Cornea
March 2020

Measurement of Quality of Life in Keratoconus

Himal Kandel, Konrad Pesudovs, Stephanie L Watson

Abstract

Purpose: To identify and assess the quality of questionnaires used to measure quality of life in keratoconus and guide selection of the most appropriate questionnaire for evaluating the impact of keratoconus.

Methods: A literature search was carried out in Scopus, Web of Science, PubMed, MEDLINE, Cochrane, and PsycINFO databases. Articles that described a questionnaire to measure quality of life in keratoconus were included. Information on psychometric properties and validity was extracted and analyzed based on a set of quality criteria. Finally, the impact of keratoconus and its management methods on quality of life was reviewed.

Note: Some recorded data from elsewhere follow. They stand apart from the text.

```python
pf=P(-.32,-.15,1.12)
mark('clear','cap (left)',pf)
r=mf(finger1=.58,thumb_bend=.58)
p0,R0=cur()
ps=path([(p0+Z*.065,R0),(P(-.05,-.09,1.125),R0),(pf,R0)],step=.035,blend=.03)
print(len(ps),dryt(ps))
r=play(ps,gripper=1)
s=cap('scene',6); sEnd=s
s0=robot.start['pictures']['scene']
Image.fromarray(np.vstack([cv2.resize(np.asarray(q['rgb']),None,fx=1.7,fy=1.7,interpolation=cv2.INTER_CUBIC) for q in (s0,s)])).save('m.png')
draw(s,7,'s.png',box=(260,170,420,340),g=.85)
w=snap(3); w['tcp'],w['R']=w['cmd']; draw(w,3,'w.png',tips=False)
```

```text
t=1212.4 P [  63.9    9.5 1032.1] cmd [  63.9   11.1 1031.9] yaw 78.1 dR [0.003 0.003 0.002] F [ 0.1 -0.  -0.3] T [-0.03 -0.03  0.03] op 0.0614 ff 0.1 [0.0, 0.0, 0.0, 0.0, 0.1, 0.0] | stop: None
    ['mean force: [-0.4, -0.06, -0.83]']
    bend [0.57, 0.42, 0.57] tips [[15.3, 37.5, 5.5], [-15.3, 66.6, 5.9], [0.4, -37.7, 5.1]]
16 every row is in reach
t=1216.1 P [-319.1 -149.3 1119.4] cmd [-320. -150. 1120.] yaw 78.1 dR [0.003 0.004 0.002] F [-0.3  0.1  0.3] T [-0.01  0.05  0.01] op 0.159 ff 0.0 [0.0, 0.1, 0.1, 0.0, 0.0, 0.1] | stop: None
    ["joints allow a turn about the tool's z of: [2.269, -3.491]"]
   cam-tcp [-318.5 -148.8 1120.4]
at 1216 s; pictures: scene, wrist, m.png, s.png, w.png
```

Results: The search yielded 331 publications, of which 45 articles describing 18 (12 ophthalmic including 2 keratoconus-specific and 6 generic) questionnaires were reviewed. Most of the articles (40, 88.9%) described ophthalmic questionnaires not specific to keratoconus. The National Eye Institute Visual Function Questionnaire was the most frequently used questionnaire (n = 26). Only 4 articles provided information on psychometric properties. The Keratoconus Outcomes Research Questionnaire, the only validated keratoconus-specific questionnaire, had the most superior psychometric properties. However, it consists of items on only 2 domains of quality of life (activity limitation and symptoms). Overall, keratoconus management methods (spectacles, contact lenses, and cross-linking in early stages, corneal transplantation in late stages) improved quality of life. The quality of life scores were associated with clinical measures including visual acuity, corneal topography, pachymetry, and keratoconus severity.

Conclusions: There is a need for a comprehensive and high-quality patient-reported outcome measure in keratoconus. A questionnaire should be chosen based on the purpose and the quality of the questionnaire. This review guides selection of an appropriate questionnaire.